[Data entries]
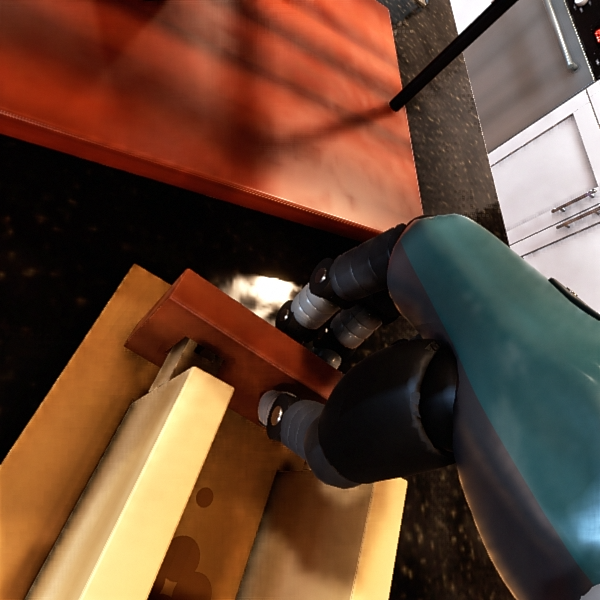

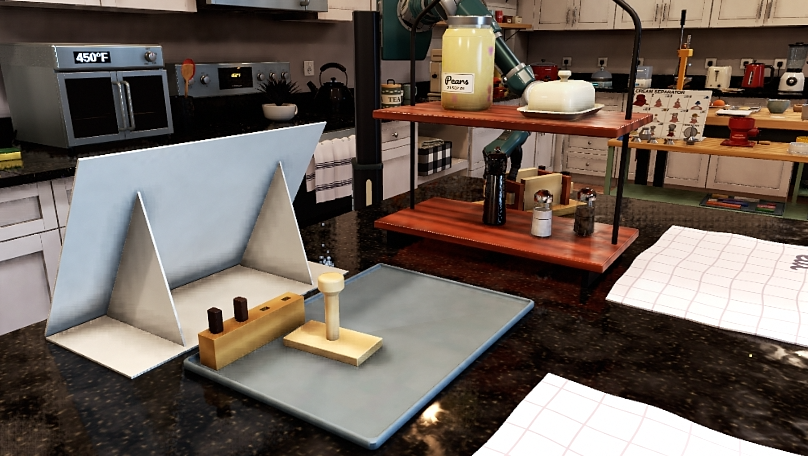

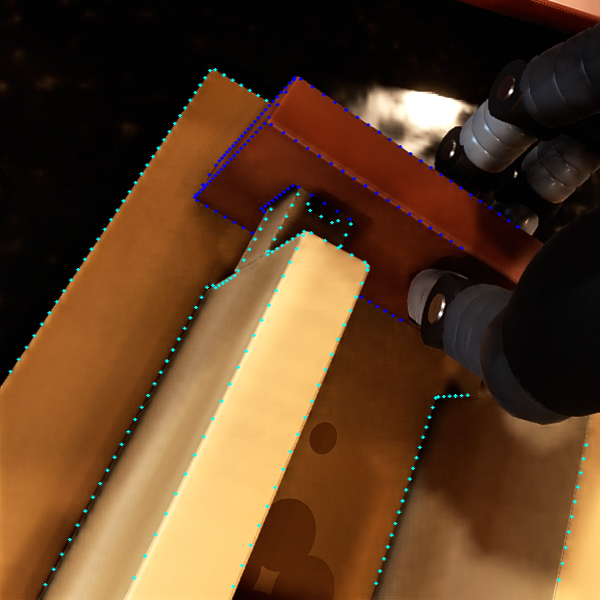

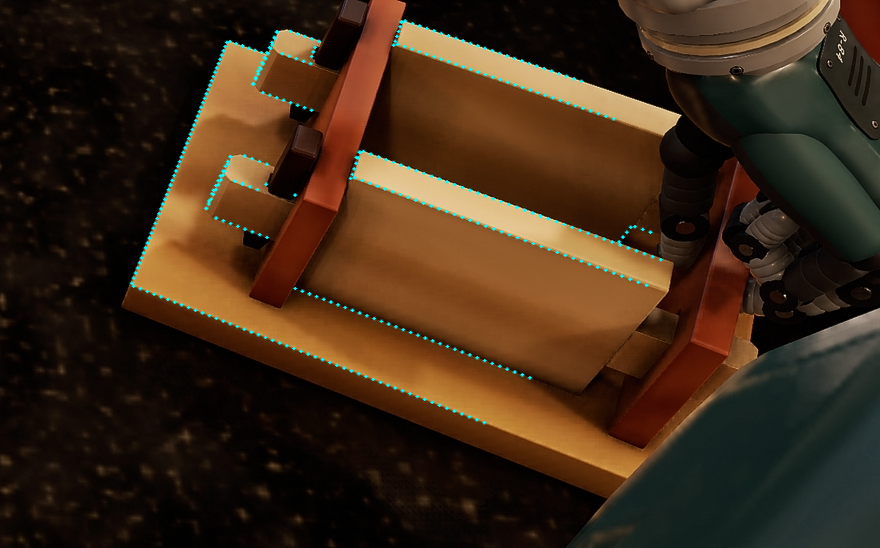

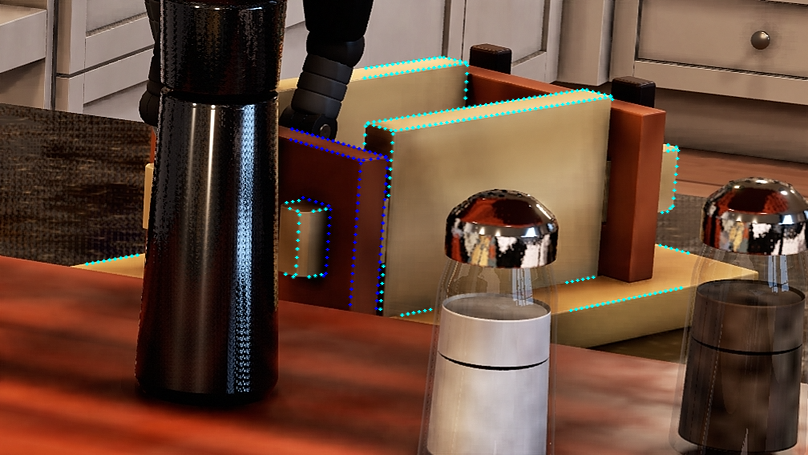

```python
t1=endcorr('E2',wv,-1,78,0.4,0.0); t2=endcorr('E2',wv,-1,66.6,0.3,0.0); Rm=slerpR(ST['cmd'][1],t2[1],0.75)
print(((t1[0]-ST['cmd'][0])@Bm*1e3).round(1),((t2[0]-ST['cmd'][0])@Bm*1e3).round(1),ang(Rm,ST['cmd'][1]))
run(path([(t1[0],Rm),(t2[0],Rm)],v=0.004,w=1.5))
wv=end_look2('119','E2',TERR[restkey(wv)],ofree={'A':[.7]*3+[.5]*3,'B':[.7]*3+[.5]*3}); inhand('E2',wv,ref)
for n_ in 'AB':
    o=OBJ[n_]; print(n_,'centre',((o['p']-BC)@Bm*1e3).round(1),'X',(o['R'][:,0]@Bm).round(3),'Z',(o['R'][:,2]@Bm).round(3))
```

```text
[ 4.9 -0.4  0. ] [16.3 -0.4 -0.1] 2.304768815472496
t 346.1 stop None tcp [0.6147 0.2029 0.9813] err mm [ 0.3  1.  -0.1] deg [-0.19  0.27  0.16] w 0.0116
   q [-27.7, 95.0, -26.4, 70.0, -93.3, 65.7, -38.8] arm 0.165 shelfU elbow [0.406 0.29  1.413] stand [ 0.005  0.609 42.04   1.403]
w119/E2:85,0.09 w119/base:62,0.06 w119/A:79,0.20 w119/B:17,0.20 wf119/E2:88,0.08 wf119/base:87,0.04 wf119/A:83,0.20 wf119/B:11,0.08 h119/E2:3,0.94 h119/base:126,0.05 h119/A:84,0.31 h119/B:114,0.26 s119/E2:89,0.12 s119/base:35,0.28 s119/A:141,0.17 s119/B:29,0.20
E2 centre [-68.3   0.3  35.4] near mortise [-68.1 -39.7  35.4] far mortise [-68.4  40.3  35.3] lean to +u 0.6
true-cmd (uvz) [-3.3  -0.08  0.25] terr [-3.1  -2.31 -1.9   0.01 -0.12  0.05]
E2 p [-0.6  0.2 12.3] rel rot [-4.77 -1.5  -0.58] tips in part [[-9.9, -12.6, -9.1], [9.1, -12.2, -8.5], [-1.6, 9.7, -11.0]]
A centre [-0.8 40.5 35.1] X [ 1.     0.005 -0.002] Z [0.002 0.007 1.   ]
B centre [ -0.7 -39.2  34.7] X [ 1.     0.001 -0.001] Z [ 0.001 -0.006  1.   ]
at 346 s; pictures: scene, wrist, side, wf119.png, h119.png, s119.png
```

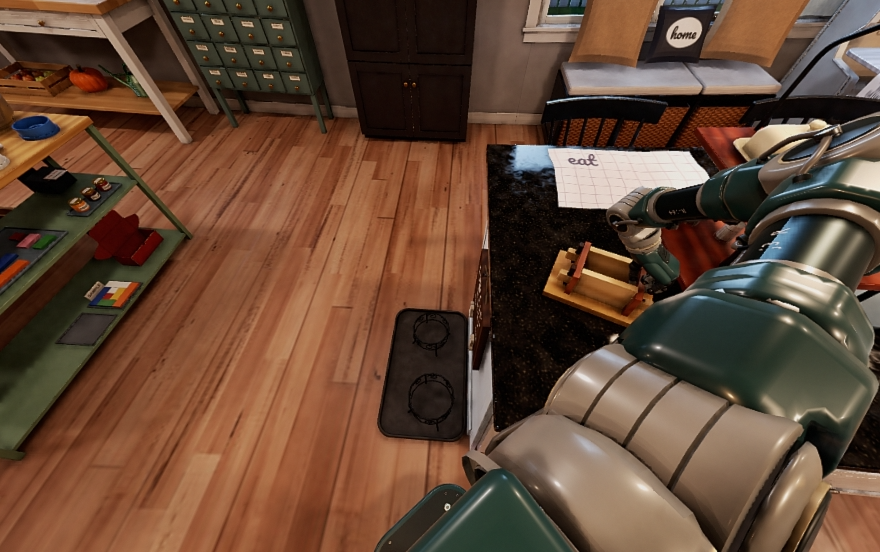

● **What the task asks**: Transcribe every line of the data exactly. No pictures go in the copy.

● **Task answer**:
```python
t1=endcorr('E2',wv,-1,78,0.4,0.0); t2=endcorr('E2',wv,-1,66.6,0.3,0.0); Rm=slerpR(ST['cmd'][1],t2[1],0.75)
print(((t1[0]-ST['cmd'][0])@Bm*1e3).round(1),((t2[0]-ST['cmd'][0])@Bm*1e3).round(1),ang(Rm,ST['cmd'][1]))
run(path([(t1[0],Rm),(t2[0],Rm)],v=0.004,w=1.5))
wv=end_look2('119','E2',TERR[restkey(wv)],ofree={'A':[.7]*3+[.5]*3,'B':[.7]*3+[.5]*3}); inhand('E2',wv,ref)
for n_ in 'AB':
    o=OBJ[n_]; print(n_,'centre',((o['p']-BC)@Bm*1e3).round(1),'X',(o['R'][:,0]@Bm).round(3),'Z',(o['R'][:,2]@Bm).round(3))
```

```text
[ 4.9 -0.4  0. ] [16.3 -0.4 -0.1] 2.304768815472496
t 346.1 stop None tcp [0.6147 0.2029 0.9813] err mm [ 0.3  1.  -0.1] deg [-0.19  0.27  0.16] w 0.0116
   q [-27.7, 95.0, -26.4, 70.0, -93.3, 65.7, -38.8] arm 0.165 shelfU elbow [0.406 0.29  1.413] stand [ 0.005  0.609 42.04   1.403]
w119/E2:85,0.09 w119/base:62,0.06 w119/A:79,0.20 w119/B:17,0.20 wf119/E2:88,0.08 wf119/base:87,0.04 wf119/A:83,0.20 wf119/B:11,0.08 h119/E2:3,0.94 h119/base:126,0.05 h119/A:84,0.31 h119/B:114,0.26 s119/E2:89,0.12 s119/base:35,0.28 s119/A:141,0.17 s119/B:29,0.20
E2 centre [-68.3   0.3  35.4] near mortise [-68.1 -39.7  35.4] far mortise [-68.4  40.3  35.3] lean to +u 0.6
true-cmd (uvz) [-3.3  -0.08  0.25] terr [-3.1  -2.31 -1.9   0.01 -0.12  0.05]
E2 p [-0.6  0.2 12.3] rel rot [-4.77 -1.5  -0.58] tips in part [[-9.9, -12.6, -9.1], [9.1, -12.2, -8.5], [-1.6, 9.7, -11.0]]
A centre [-0.8 40.5 35.1] X [ 1.     0.005 -0.002] Z [0.002 0.007 1.   ]
B centre [ -0.7 -39.2  34.7] X [ 1.     0.001 -0.001] Z [ 0.001 -0.006  1.   ]
at 346 s; pictures: scene, wrist, side, wf119.png, h119.png, s119.png
```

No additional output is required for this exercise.